Crédito editorial da imagem: iNaturalist

No alto sudeste da China, a salamandra Anji se destaca como uma das salamandras mais difíceis de encontrar. É nativo da China e foi relatado em uma área muito pequena em Zhejiang e na região de Tianmushan. Sua raridade vem dessa pequena distribuição e do número muito pequeno de criadouros. Nas noites chuvosas de primavera, as pessoas que trabalham nas florestas montanhosas podem avistá-lo perto de água fria e da cobertura florestal.

O que faz com que esta espécie valha a pena ser observada é o quão intimamente sua vida está ligada a alguns lagos tranquilos. Os adultos são bastante grandes para uma salamandra hinobídeo, o que lhes confere uma aparência mais pesada do que muitos tipos pequenos de florestas. A perda de habitat colocou uma pressão adicional sobre uma população que já era limitada. É por isso que um único avistamento desta salamandra ainda significa muito para os biólogos de campo.

Salamandra do planalto de Jollyville

Crédito editorial da imagem: Piershendrie via Wikimedia Commons

No centro do Texas, a salamandra do planalto de Jollyville é rara porque seu alcance é estritamente restrito. É nativo dos Estados Unidos e é encontrado apenas em partes dos condados de Travis e Williamson, no Texas. Esta espécie mantém suas guelras ao longo da vida e permanece ligada à água da nascente e ao sistema do Aquífero Edwards. As noites úmidas são importantes porque as nascentes próximas e as rochas molhadas podem facilitar a observação.

Ao contrário de muitas salamandras que vagam pelas florestas, esta depende de uma estreita faixa de habitat aquático. O desenvolvimento e a pressão sobre as águas subterrâneas tornaram essa pequena região ainda mais frágil. É bom saber porque mostra como uma salamandra pode ser rara sem viver em um deserto distante. Para quem está aprendendo sobre anfíbios na primavera, é um dos exemplos mais claros de uma espécie que vive em um lugar.

Salamandra listrada dourada

Image Editorial Credit: Fernando Losada Rodríguez via Wikimedia Commons

Em toda a Península Ibérica, a salamandra de riscas douradas é uma espécie de distribuição limitada, com uma forte ligação às regiões montanhosas húmidas. É nativo de Portugal e Espanha. Sua raridade vem de uma distribuição fragmentada e da pressão contínua sobre os riachos frios e úmidos que utiliza. As noites chuvosas de primavera são uma boa época para observar porque a espécie fica perto de solo úmido e água corrente.

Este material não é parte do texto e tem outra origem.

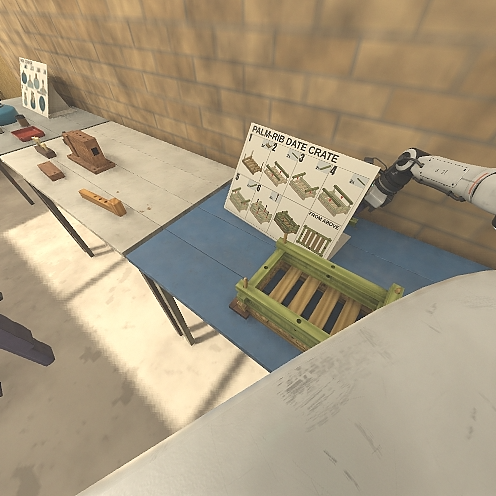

Uma faixa brilhante no corpo dá a esta salamandra uma aparência limpa e memorável. Muitas vezes está associado a áreas montanhosas que mantêm alta umidade durante grande parte do ano. A poluição dos riachos e a perda de habitat tornaram-na uma espécie preocupante em partes de sua área de distribuição. Essa mistura de beleza e escassez é uma grande parte da razão pela qual as pessoas se lembram disso.

Salamandra shasta

Crédito editorial da imagem: Spencer Rifle via California Herps

O norte da Califórnia é o lar da salamandra Shasta, uma espécie com distribuição restrita em regiões calcárias. É nativo dos Estados Unidos e endêmico da Califórnia. Sua raridade está ligada a essa faixa estreita e ao habitat especializado que utiliza. As noites chuvosas na primavera são o horário nobre porque esta salamandra aparece nas noites chuvosas.

Uma coisa que o destaca é sua capacidade de escalar em superfícies rochosas escorregadias. Faz parte de um pequeno grupo de salamandras com um sistema linguístico muito incomum e hábitos cavernosos. A protecção do Estado reflecte o quão limitado e sensível é o seu habitat. Para passeios noturnos em tempo chuvoso, é uma das melhores salamandras para se ter em mente na Califórnia.

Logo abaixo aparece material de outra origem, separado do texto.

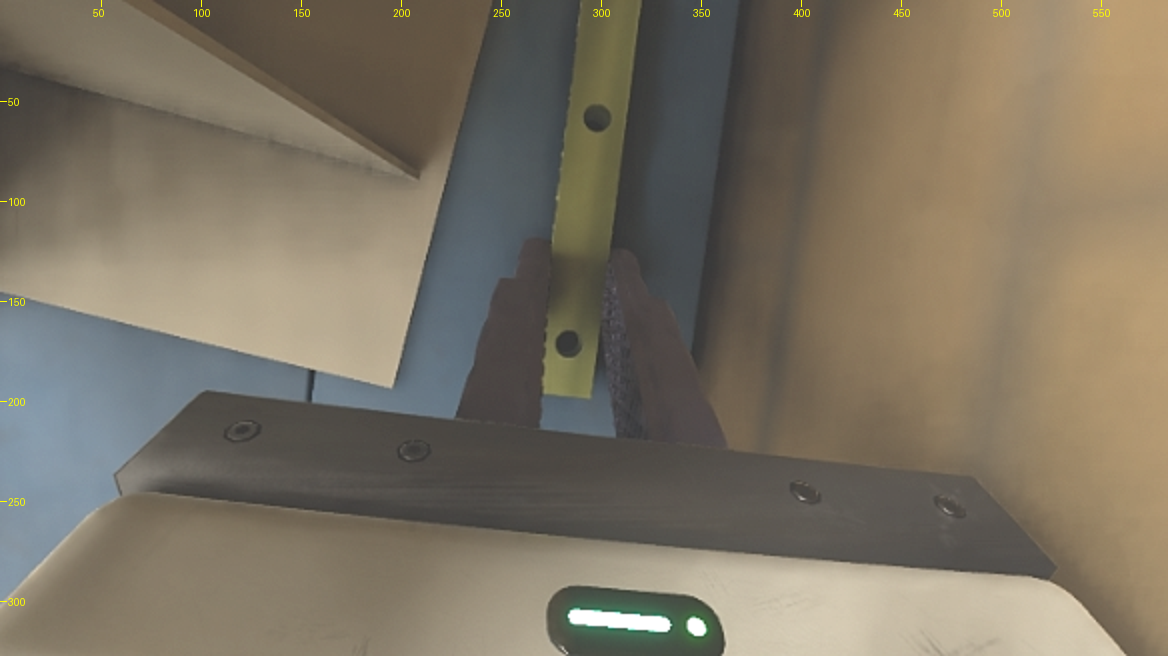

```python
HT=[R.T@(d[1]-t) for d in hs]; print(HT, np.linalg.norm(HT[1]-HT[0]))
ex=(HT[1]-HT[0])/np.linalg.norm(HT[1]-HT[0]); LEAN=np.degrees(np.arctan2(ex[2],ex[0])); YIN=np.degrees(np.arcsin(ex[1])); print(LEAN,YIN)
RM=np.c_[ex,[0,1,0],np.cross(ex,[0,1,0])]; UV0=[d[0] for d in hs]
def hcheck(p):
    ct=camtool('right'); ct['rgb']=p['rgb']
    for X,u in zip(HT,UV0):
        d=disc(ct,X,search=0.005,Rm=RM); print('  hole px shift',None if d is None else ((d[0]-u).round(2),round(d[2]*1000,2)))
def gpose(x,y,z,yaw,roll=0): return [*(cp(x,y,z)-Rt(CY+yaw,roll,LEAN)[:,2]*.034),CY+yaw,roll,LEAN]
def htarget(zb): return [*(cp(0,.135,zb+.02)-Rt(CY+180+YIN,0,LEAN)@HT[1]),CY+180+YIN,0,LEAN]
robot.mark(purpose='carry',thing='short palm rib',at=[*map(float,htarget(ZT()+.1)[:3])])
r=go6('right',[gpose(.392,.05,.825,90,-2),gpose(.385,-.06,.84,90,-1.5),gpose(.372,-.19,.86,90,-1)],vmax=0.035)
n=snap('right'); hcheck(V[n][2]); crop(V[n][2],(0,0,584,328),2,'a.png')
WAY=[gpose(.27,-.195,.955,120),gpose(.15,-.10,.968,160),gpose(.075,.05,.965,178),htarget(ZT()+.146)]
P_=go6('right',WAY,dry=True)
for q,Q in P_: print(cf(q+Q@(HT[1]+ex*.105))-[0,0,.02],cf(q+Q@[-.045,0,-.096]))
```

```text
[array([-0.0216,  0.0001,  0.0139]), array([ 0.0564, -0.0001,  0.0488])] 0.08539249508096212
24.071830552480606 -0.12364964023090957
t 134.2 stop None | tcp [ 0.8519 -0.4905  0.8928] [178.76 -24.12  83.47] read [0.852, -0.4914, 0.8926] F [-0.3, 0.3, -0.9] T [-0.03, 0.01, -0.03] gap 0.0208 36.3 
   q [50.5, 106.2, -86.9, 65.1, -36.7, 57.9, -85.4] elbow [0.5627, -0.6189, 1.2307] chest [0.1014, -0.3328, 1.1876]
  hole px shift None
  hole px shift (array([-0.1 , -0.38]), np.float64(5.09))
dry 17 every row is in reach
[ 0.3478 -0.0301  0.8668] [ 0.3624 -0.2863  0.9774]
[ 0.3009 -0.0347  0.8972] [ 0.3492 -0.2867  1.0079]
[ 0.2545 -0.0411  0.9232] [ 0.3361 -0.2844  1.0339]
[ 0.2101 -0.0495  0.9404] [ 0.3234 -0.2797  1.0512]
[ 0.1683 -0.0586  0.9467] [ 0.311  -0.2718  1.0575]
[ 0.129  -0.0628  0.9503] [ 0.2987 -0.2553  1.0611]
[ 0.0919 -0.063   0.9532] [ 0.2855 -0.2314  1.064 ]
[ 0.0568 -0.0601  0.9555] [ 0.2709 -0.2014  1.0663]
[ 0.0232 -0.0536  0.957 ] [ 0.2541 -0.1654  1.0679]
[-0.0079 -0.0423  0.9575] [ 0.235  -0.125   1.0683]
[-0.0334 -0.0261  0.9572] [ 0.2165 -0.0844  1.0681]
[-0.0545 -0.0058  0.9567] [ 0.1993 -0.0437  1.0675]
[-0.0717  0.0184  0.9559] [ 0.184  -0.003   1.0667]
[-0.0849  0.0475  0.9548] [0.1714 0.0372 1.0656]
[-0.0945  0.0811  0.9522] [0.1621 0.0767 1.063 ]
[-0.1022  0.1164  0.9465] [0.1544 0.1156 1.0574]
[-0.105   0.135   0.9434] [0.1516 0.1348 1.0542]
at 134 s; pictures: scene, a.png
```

Salamandra de Barton Springs

Crédito editorial da imagem: Animalia Bio

Austin tem uma salamandra que vive em um pedaço de água muito pequeno, o que por si só a torna incomum. É nativo dos Estados Unidos e está ligado a Barton Springs e ao segmento Barton Springs do Aquífero Edwards, no Texas. Sua raridade vem desse habitat extremamente restrito e de sua total dependência das vazões da nascente. As condições frias e úmidas na primavera podem fazer com que os fluxos da primavera pareçam especialmente vivos, mesmo quando as salamandras ficam escondidas sob pedras e cascalho.

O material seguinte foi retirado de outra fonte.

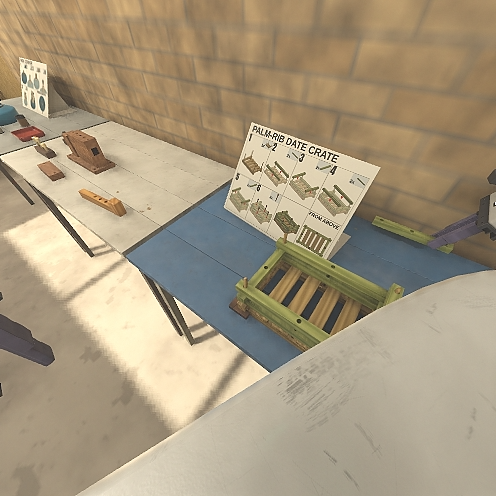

As pessoas muitas vezes se lembram dessa espécie porque ela vive na cidade, mas ainda é difícil de ver. É totalmente aquático e neotênico, o que lhe confere um padrão de vida diferente das espécies florestais que vagam pela terra. A água limpa é muito importante para a sua sobrevivência. Essa estreita ligação entre um sistema urbano de nascentes e uma salamandra ameaçada é o que o torna tão memorável.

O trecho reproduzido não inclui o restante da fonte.